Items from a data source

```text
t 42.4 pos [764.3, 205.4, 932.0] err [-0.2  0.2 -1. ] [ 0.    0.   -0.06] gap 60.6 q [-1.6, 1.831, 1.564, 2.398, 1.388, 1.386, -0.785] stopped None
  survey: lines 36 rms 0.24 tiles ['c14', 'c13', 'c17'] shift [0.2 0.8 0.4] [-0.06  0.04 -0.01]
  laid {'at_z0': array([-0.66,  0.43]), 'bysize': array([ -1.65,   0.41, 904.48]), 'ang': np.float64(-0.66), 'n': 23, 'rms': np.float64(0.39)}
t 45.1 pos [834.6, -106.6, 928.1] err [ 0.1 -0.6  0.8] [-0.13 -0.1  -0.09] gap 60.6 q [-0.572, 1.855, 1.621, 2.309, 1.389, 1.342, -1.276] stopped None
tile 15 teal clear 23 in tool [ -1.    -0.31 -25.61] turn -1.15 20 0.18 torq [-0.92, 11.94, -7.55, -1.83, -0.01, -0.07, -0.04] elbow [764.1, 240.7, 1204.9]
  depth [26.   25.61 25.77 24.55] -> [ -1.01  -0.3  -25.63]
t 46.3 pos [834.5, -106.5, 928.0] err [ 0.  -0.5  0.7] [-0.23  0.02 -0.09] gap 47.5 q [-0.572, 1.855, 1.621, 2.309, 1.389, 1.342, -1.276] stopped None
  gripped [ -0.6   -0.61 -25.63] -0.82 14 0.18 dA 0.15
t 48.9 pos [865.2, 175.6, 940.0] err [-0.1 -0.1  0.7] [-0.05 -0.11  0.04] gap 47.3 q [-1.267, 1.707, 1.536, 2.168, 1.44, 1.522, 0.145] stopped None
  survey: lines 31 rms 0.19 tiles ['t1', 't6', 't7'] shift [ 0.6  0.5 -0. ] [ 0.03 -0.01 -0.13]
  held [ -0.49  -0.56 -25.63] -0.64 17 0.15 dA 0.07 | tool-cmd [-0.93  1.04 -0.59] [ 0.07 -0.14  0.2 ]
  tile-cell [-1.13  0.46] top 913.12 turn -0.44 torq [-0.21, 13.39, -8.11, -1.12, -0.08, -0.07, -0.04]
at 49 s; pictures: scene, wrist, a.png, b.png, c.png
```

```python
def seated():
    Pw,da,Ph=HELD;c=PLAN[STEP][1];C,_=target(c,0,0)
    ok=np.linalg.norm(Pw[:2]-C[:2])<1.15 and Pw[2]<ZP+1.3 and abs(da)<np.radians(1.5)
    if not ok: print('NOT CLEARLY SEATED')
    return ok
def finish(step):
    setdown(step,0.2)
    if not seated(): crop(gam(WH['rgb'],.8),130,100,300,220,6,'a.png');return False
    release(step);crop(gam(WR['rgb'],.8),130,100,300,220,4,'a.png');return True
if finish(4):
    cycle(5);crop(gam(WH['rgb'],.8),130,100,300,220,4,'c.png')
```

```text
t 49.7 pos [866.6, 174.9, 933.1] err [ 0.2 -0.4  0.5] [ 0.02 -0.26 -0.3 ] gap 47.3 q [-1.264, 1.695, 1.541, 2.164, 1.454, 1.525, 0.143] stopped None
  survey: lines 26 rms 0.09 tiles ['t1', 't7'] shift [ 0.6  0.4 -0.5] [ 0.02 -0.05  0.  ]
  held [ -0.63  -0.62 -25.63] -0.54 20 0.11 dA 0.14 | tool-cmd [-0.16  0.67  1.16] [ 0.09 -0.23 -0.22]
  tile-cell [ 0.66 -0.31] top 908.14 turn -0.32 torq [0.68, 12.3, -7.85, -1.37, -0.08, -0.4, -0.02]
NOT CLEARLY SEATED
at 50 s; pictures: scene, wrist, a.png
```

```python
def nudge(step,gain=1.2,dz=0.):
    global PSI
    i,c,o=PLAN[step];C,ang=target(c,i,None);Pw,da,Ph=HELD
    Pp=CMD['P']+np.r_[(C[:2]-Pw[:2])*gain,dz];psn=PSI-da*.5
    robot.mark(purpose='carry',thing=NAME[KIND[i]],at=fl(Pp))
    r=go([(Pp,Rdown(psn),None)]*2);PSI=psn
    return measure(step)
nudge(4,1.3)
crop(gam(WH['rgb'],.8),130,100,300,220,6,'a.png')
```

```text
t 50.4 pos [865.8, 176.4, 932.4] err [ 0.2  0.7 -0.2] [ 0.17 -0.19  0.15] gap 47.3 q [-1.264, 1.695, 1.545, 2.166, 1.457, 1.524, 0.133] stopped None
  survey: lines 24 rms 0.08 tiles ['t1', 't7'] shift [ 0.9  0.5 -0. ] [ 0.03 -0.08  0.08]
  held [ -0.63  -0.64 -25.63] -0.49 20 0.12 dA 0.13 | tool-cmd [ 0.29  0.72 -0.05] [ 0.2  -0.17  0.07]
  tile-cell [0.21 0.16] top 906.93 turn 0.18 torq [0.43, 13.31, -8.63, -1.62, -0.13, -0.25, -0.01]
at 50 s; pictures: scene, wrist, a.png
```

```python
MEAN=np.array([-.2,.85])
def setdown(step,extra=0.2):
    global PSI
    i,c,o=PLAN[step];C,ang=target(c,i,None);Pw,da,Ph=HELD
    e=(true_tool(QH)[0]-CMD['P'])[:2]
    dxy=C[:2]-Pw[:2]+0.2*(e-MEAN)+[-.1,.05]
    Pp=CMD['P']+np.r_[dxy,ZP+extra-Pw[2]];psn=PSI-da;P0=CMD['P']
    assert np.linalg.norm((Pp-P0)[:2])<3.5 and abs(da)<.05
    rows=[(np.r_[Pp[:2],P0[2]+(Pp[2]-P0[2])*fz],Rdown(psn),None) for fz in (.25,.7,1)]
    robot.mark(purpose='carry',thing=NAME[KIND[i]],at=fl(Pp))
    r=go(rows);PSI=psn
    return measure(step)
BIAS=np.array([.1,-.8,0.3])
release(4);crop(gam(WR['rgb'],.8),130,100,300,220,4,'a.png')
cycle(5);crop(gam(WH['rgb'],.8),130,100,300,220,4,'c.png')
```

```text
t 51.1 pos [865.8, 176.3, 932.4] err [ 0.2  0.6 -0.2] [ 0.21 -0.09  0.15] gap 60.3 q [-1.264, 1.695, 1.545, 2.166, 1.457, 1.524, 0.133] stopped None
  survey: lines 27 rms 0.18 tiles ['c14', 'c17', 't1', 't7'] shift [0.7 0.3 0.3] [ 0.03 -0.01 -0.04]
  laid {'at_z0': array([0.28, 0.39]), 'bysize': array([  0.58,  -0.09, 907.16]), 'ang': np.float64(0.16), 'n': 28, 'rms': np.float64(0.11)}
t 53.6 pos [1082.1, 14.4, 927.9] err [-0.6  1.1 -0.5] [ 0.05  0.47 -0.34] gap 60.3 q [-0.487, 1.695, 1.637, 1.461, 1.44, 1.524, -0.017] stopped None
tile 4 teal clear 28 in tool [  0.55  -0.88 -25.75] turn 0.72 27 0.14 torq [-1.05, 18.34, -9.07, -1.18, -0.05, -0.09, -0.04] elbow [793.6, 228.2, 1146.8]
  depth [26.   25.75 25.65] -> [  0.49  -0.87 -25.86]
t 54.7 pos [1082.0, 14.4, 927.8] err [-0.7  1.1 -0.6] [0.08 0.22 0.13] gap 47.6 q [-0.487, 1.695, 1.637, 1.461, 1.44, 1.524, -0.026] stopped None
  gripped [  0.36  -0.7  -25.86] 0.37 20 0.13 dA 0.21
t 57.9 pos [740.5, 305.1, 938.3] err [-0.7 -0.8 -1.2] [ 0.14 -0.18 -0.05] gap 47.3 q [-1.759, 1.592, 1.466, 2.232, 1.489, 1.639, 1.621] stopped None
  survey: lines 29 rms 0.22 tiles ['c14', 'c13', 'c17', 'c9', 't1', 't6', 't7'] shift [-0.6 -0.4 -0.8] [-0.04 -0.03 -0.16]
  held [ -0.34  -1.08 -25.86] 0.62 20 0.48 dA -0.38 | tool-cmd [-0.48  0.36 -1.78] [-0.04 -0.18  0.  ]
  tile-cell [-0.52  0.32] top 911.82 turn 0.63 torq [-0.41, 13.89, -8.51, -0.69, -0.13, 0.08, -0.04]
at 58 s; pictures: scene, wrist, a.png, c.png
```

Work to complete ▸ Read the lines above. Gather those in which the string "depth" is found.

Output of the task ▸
  depth [26.   25.61 25.77 24.55] -> [ -1.01  -0.3  -25.63]
  depth [26.   25.75 25.65] -> [  0.49  -0.87 -25.86]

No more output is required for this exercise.